Sisters in and out of love.
Meghann Dontess is a high-powered matrimonial lawyer in Seattle who prefers sex with strangers to emotional intimacy: a strategy bound to backfire sooner or later, warns her tough-talking shrink. It’s advice Meghann decides to ignore, along with the memories of her difficult childhood, neglectful mother, and younger sister.

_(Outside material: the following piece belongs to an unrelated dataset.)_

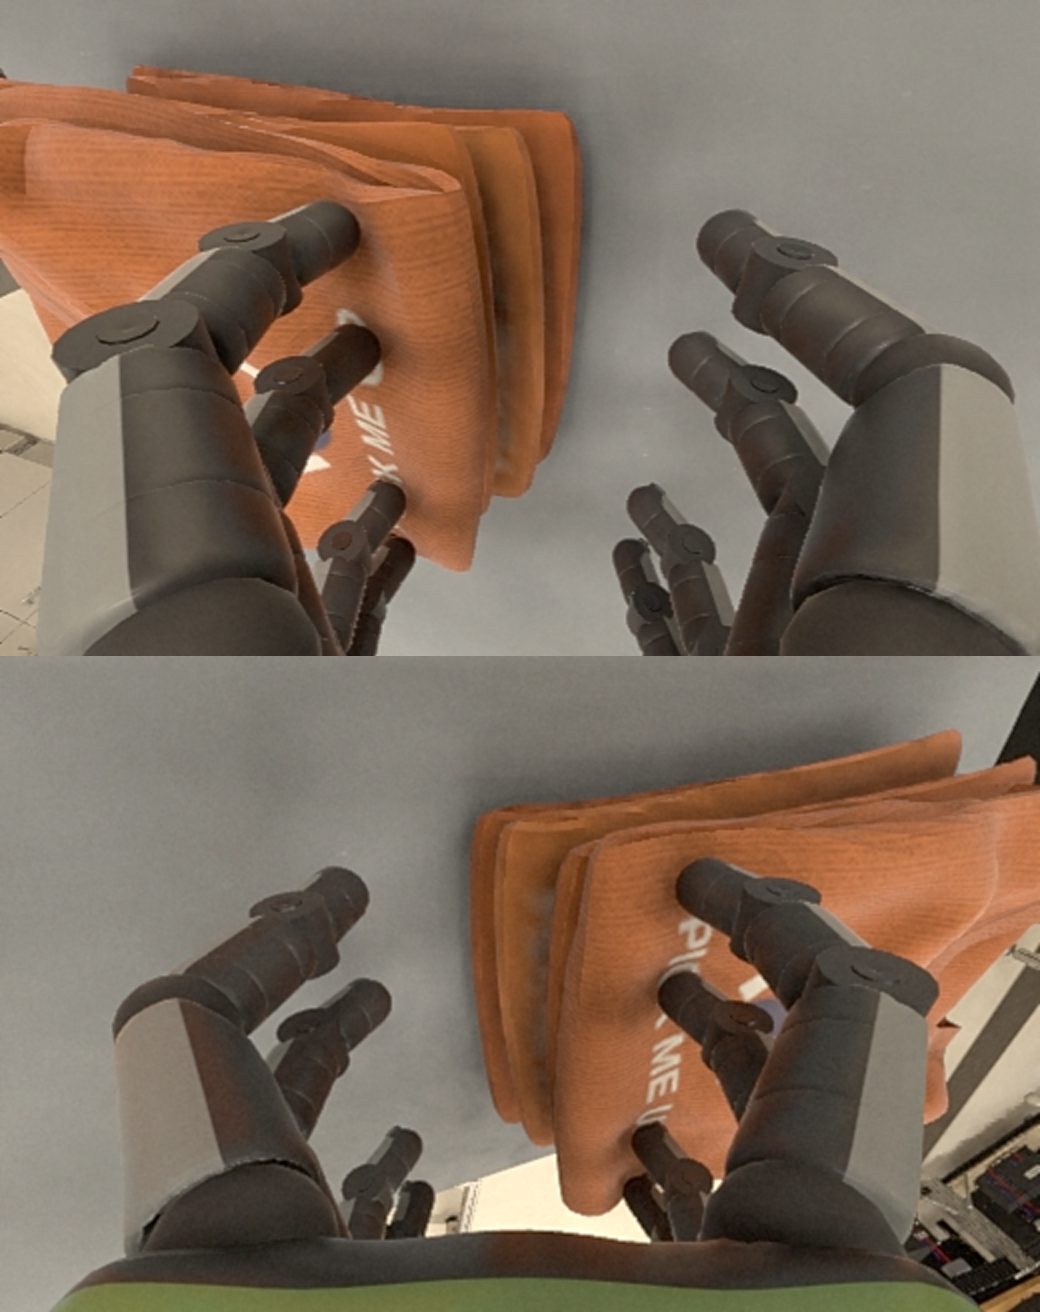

Though she managed to reunite Claire with Sam Cavenaugh (her father but not Meghann’s) when her mother abandoned both girls long ago, Meghann still feels guilty that her sister’s life doesn’t measure up, at least on her terms. Never married, Claire ekes out a living running a country campground with her dad and is raising her six-year-old daughter on her own. When she falls in love for the first time with an up-and-coming country musician, Meghann is appalled: Bobby Austin is a three-time loser at marriage—how on earth can Claire be so blind? Bobby’s blunt explanation doesn’t exactly satisfy the concerned big sister, who busies herself planning Claire’s dream wedding anyway. And, to relieve the stress, she beds various guys she picks up in bars, including Dr. Joe Wyatt, a neurosurgeon turned homeless drifter after the demise of his beloved wife Diane (whom he euthanized). When Claire’s awful headache turns out to be a kind of brain tumor known among neurologists as a “terminator,” Joe rallies. Turns out that Claire had befriended his wife on her deathbed, and now in turn he must try to save her. Is it too late? Will Meghann find true love at last?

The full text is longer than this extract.